- Theatrical release poster
- Directed by: K. Balachander
- Written by: K. Balachander
- Based on: Naanal by K. Balachander
- Produced by: G. V. Saravanan
- Starring: R. Muthuraman K. R. Vijaya Major Sundarrajan Sowcar Janaki Srikanth Nagesh
- Cinematography: P. N. Sundaram
- Edited by: N. R. Kittu S. Muthu
- Music by: V. Kumar
- Production company: Saravana Pictures
- Release date: 24 December 1965;
- Running time: 135 minutes
- Country: India
- Language: Tamil

= Naanal (film) =

Naanal ( cane) is a 1965 Indian Tamil-language crime comedy film, written and directed by K. Balachander. It is based on his play of the same name. The film stars R. Muthuraman, Major Sundarrajan, Srikanth, Sowcar Janaki, K. R. Vijaya and Nagesh. It was released on 24 December 1965 and failed at the box office.

== Plot ==

Four jailbirds escape from prison to take revenge on the judge who sentenced them. They take over his house, and the film builds around the judge and his family escaping from them.

== Production ==
Naanal was a play written by K. Balachander and inspired by the film The Desperate Hours (1955). After the release of Neerkumizhi (1965), Balachander decided to adapt The Desperate Hours as the story for his next play after being impressed by the plot. Naanal was later adapted by him into a film with the same name after the producer Velumani felt it had potential. Naanal marked the feature film debut of Typist Gopu.

When the film was submitted to the censor board for certification, an official raised objection against the film's concept, believing it may influence criminals in real life to take revenge in a similar manner and instructed Balachander to change the story and film it again. Balachander, who was shocked by this decision as the film was nearing its release, made changes to the film like redubbing lines of "Judge" and replacing it with "Durai" while also shooting a flashback scene to show the reason for the criminals' anger against the film's protagonist in one day and added it in the film. After making these changes, the certification was given.

== Soundtrack ==
The music was composed by V. Kumar.

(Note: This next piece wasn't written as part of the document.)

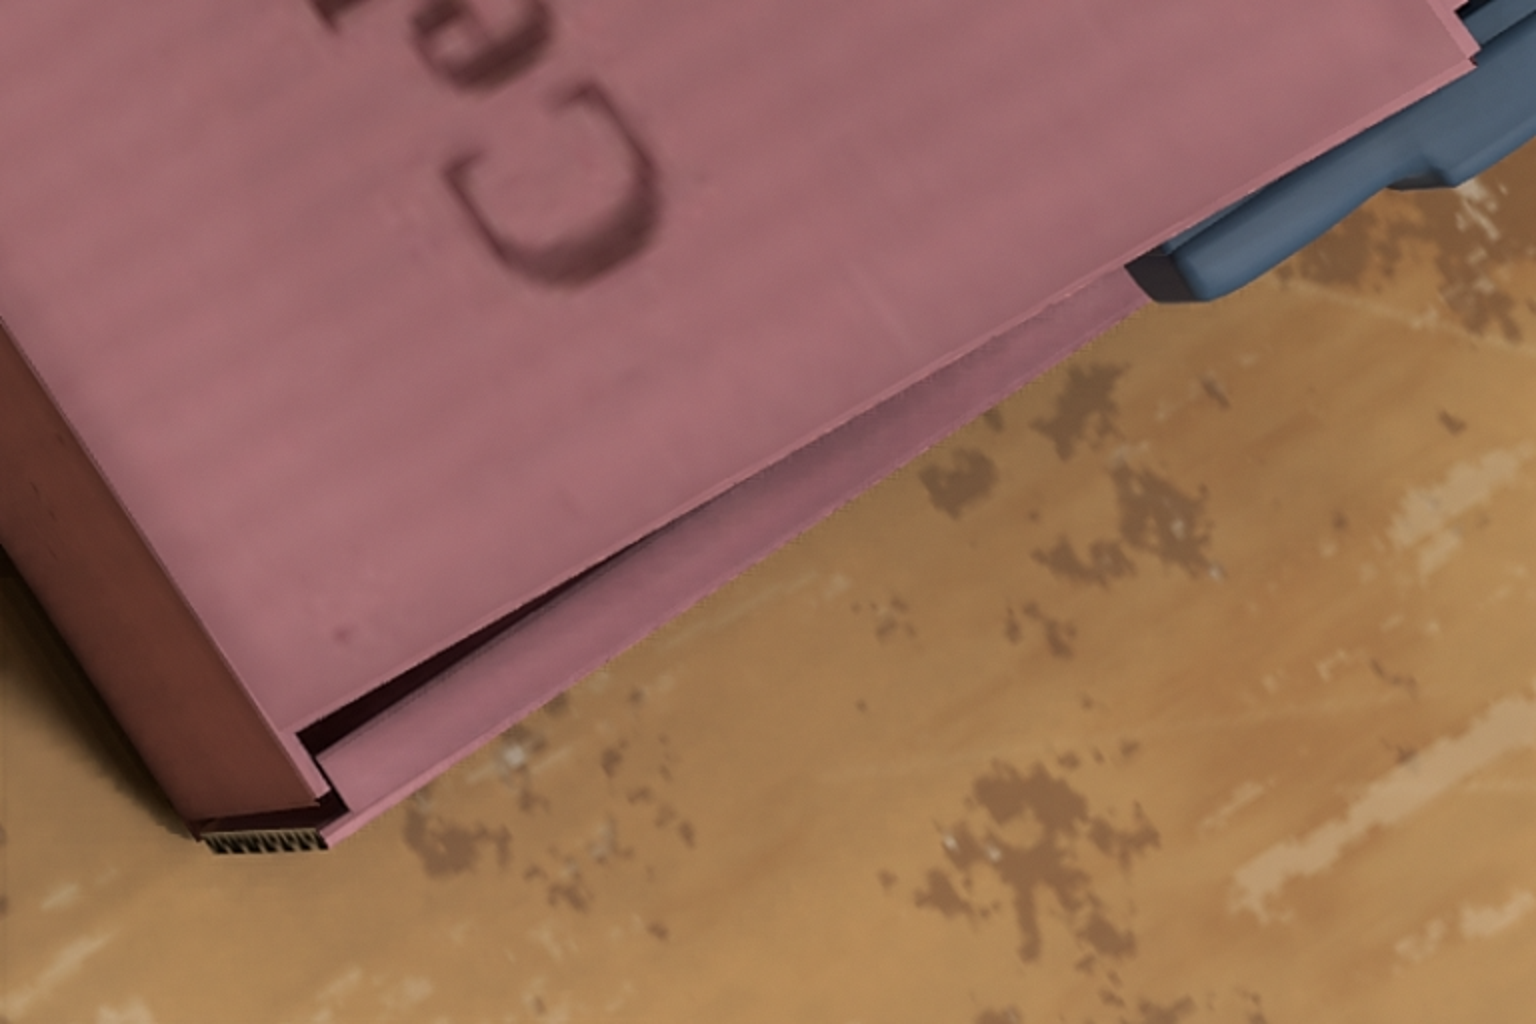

Historian A. R. Venkatachalapathy wrote, "[Suratha] had a knack for compiling data, making lists and turning them into poetry", citing "Vinnukku Melaadai" in Naanal as an example.

| Songs | Singers | Lyricists | Length |
| "Ennathaan Paaduvathu" | P. Susheela | Alangudi Somu | 03:59 |
| "Kuyil Koovi Thuyil Ezhuppa" | Soolamangalam Rajalakshmi | 02:52 |
| "Kuyil Koovi Thuyil Ezhuppa" – Sad | Soolamangalam Rajalakshmi & Major Sundarrajan (dialogues) | 03:26 |
| "Vinnukku Melaadai" | T. M. Soundararajan & P. Susheela | Suratha | 05:39 |

== Release and reception ==
Naanal was released on 24 December 1965. T. M. Ramachandran of Sport and Pastime positively reviewed the film, praising Sundarrajan's performance more than the other cast members. Kalki gave the film a less positive review, comparing it unfavourably to the source play. The film did not do well at the box-office.

== Legacy ==
The storyline of Crazy Mohan's play Crazy Thieves in Palavakkam was inspired by Naanal.